Aku Ani, aku istri seorang satpam, dan sudah mempunyai dua orang putri yang cantik-cantik. Sudah hampir kurang lebih satu tahun ini, aku tidak diberikan nafkah batin. Karena suamiku menderita penyakit TBC jadi otomatis hubungan suami-isteri kami terganggu, bahkan sama sekali tidak kami lakukan, karena suamiku takut aku tertular.
Pengobatan TBC ini tidak boleh terputus selama sembilan bulan, kalau seandainya terputus harus mengulang pengobatannya dari awal lagi. Aku dengan senang hati mengantarkannya untuk kontrol. Selalu mengingatkan untuk segera kembali di tanggal yang telah di tentukan.
Setelah menemaninya berobat selama sembilan bulan, suamiku disarankan untuk mengikuti tes dahak terakhir, untuk memastikan apakah sudah betul-betul sembuh. Hasilnya alhamdulilah suamiku telah sembuh, ternyata perjuanganku menemaninya berobat tidak sia-sia.
Dikala malam pas kebetulan suamiku baru pulang kerja, aku langsung memeluknya dari belakang melingkarkan taganku dilehernya, sembari berbisik di telinganya.
"Mas, kapan kita bisa bermesraan, aku sudah rindu saat-saat itu?" menggodanya dengan senyum yang paling manis.
"Maaf Neng, Mas belum siap karena sudah lama tidak melakukan itu," sahutnya, melepaskan tanganku yang melingkar di lehernya.

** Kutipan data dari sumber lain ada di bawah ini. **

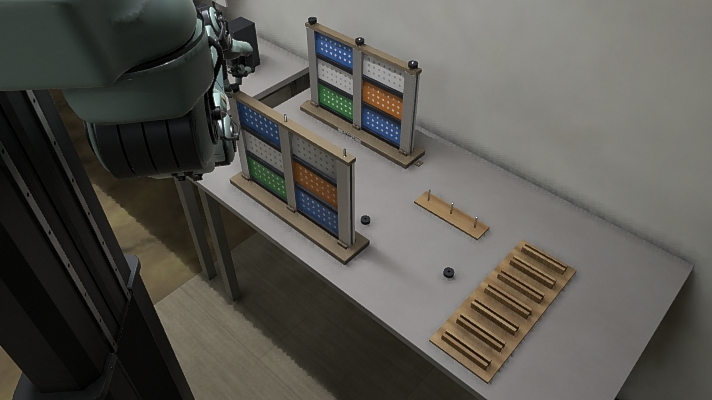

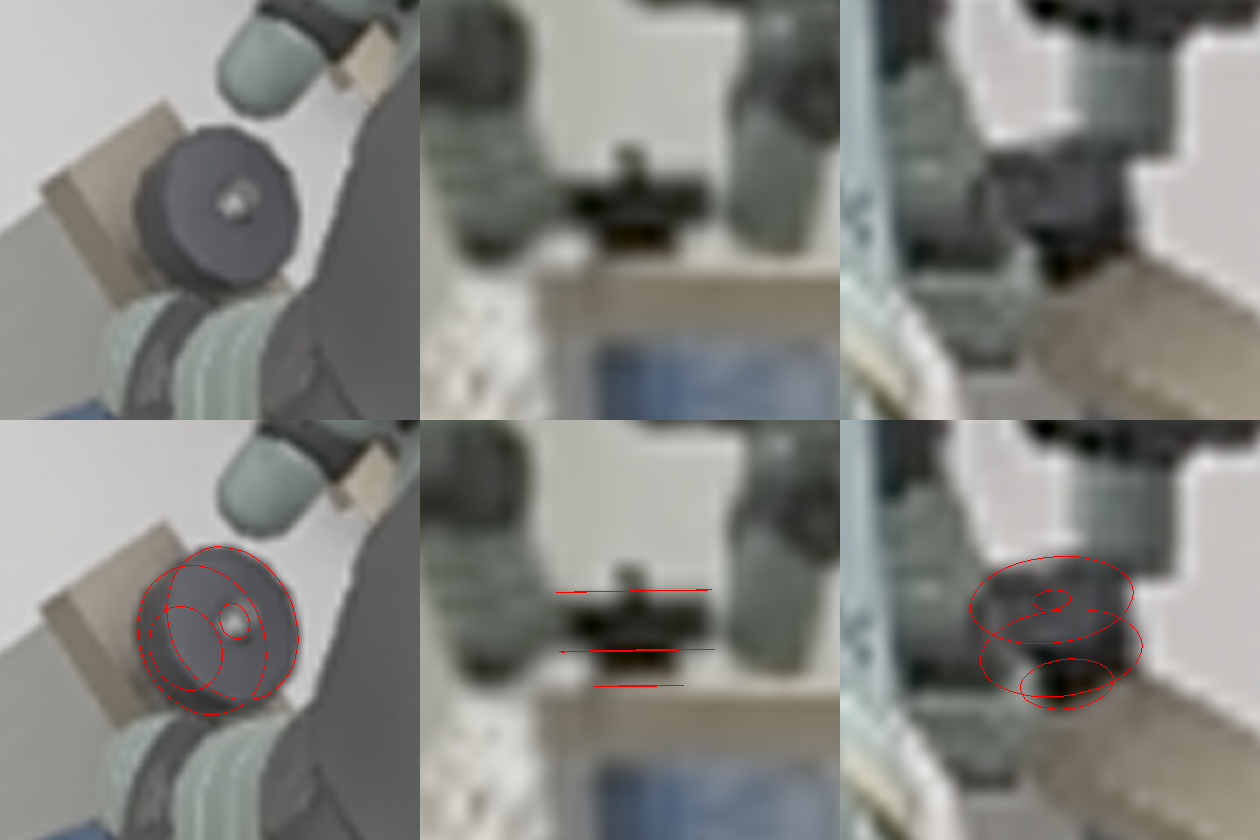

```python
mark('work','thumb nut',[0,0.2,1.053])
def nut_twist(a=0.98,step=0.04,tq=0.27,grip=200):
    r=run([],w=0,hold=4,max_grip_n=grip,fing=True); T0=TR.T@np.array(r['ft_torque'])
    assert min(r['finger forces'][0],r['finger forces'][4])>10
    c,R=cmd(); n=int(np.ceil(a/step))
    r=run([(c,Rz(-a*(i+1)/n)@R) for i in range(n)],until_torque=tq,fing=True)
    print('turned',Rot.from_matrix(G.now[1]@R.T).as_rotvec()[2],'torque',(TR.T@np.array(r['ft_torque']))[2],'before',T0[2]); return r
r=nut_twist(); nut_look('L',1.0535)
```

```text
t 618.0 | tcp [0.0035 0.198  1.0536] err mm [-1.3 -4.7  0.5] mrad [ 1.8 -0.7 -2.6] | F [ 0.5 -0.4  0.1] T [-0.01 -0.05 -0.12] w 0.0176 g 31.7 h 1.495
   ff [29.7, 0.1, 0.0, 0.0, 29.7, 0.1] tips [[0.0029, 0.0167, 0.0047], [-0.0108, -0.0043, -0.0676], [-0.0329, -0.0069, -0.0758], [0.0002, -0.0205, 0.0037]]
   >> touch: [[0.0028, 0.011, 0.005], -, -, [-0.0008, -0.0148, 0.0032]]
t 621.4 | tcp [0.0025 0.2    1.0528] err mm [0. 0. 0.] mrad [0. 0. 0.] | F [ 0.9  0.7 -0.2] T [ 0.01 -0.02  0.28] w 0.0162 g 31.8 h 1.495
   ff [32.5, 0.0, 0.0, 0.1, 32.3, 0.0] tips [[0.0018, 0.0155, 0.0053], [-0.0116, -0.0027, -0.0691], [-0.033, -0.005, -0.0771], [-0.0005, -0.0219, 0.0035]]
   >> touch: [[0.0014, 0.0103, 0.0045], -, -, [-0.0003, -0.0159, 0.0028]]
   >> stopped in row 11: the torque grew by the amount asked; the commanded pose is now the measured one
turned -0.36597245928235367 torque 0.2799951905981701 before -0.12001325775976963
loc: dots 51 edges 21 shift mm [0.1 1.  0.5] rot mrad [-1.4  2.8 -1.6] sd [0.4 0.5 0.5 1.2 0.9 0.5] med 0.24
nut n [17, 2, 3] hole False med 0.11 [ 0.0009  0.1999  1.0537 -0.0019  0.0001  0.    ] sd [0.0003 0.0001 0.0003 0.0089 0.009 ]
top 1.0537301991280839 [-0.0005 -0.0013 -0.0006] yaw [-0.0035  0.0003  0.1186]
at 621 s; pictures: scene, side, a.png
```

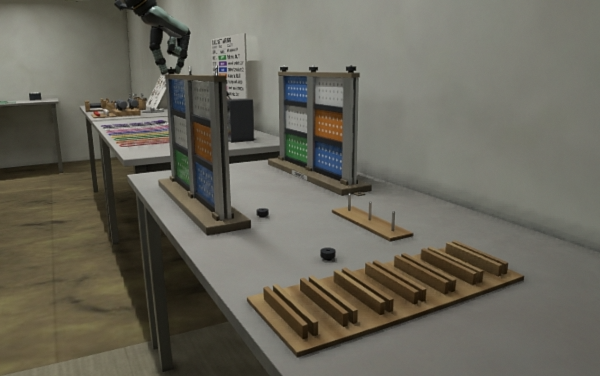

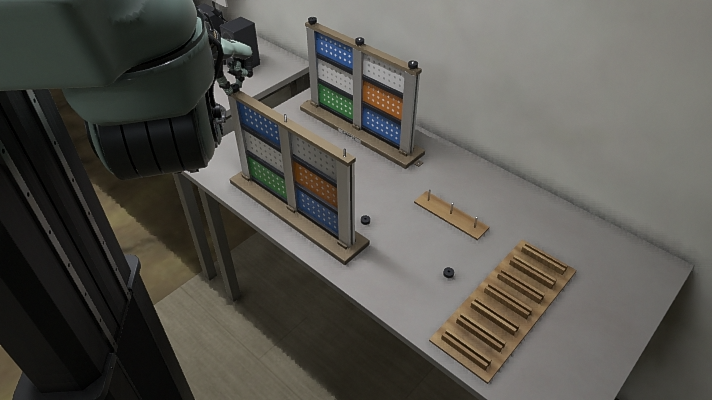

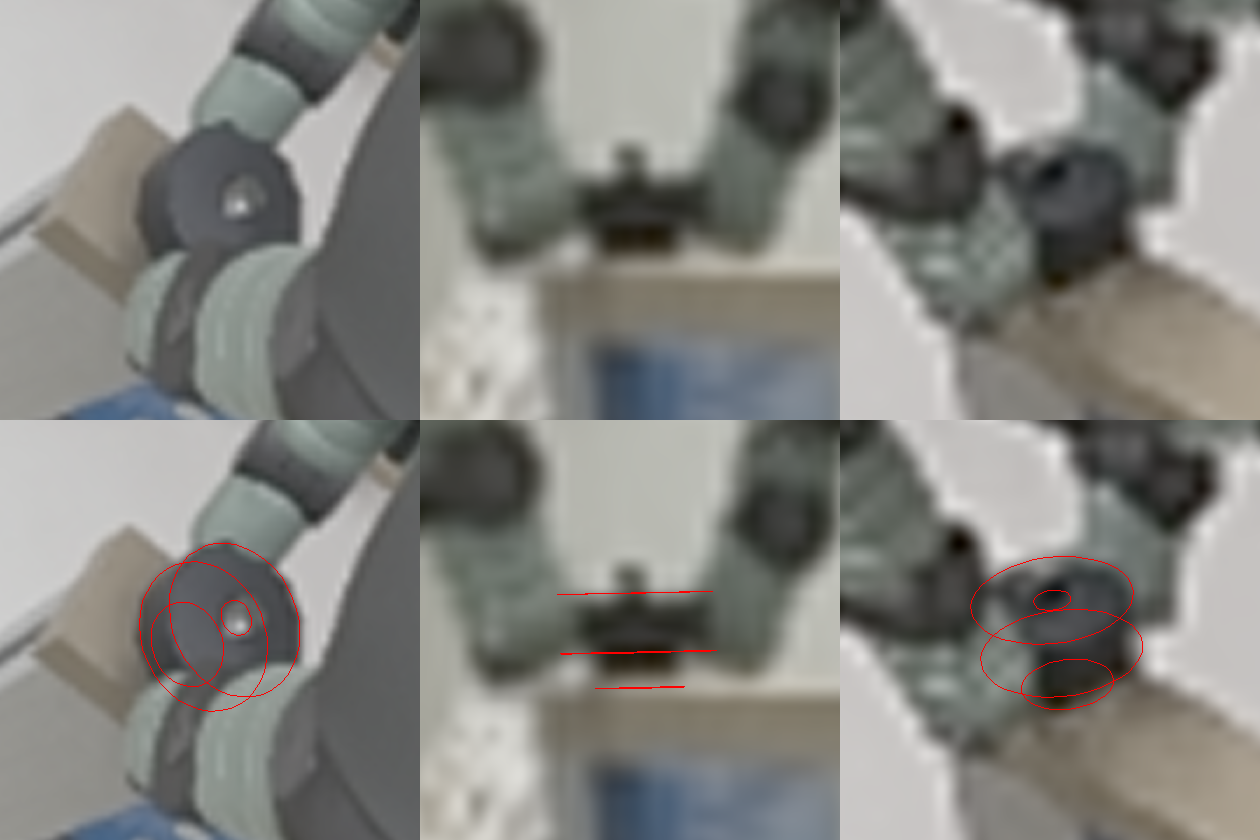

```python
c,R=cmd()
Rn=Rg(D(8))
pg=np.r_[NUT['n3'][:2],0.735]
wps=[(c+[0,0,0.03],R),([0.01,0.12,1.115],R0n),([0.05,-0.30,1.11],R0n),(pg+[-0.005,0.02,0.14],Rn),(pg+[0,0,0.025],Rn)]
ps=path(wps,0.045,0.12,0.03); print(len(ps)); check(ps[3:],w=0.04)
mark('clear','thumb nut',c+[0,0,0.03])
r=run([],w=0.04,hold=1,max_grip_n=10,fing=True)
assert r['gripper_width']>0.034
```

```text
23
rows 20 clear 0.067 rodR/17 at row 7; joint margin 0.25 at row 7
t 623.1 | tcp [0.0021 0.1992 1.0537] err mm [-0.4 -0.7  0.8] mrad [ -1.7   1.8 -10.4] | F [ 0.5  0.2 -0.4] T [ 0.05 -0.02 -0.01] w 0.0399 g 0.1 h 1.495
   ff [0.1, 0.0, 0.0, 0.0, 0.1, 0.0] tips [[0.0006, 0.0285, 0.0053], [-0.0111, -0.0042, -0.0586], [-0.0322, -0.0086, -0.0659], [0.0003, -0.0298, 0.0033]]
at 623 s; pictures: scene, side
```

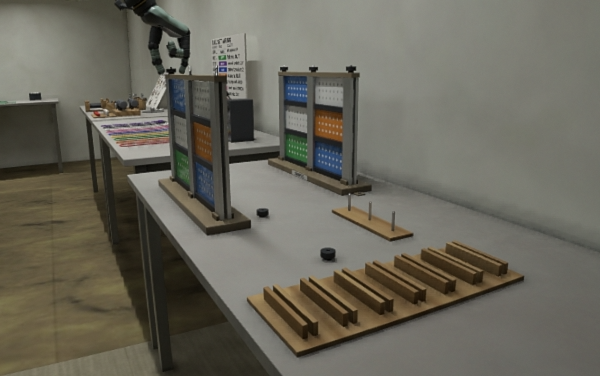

Aku berlalu kekamarku dengan rasa kecewa, kecewa karena di tolak. Wajar karena sebelum suamiku sakit TBC kami lagi mesra-mesranya, maklum usia pernikahan kami baru 12 Tahun. Anak kami lumayan sudah besar-besar, waktu itu sedang asyik-asyiknya mencoba berbagai macam gaya, tahu-tahu suamiku sakit, duh coba bayangkan? bagaimana rasanya? sedih, kecewa, marah, pastinya kenapa semua ini terjadi kepadaku.
Sudah satu tahun berlalu tanpa nafkah batin dari suamiku, ya aku masih bisa sabar, tetapi apa yang baru aku dengar, ketika aku memintanya lagi.
"Mas, ayo aku sudah tak sabar," ucapku, dengan suara manjaku dan menarik tangannya menuju ke kamar.
"Neng Maaf, Mas----," ucapnya, terputus.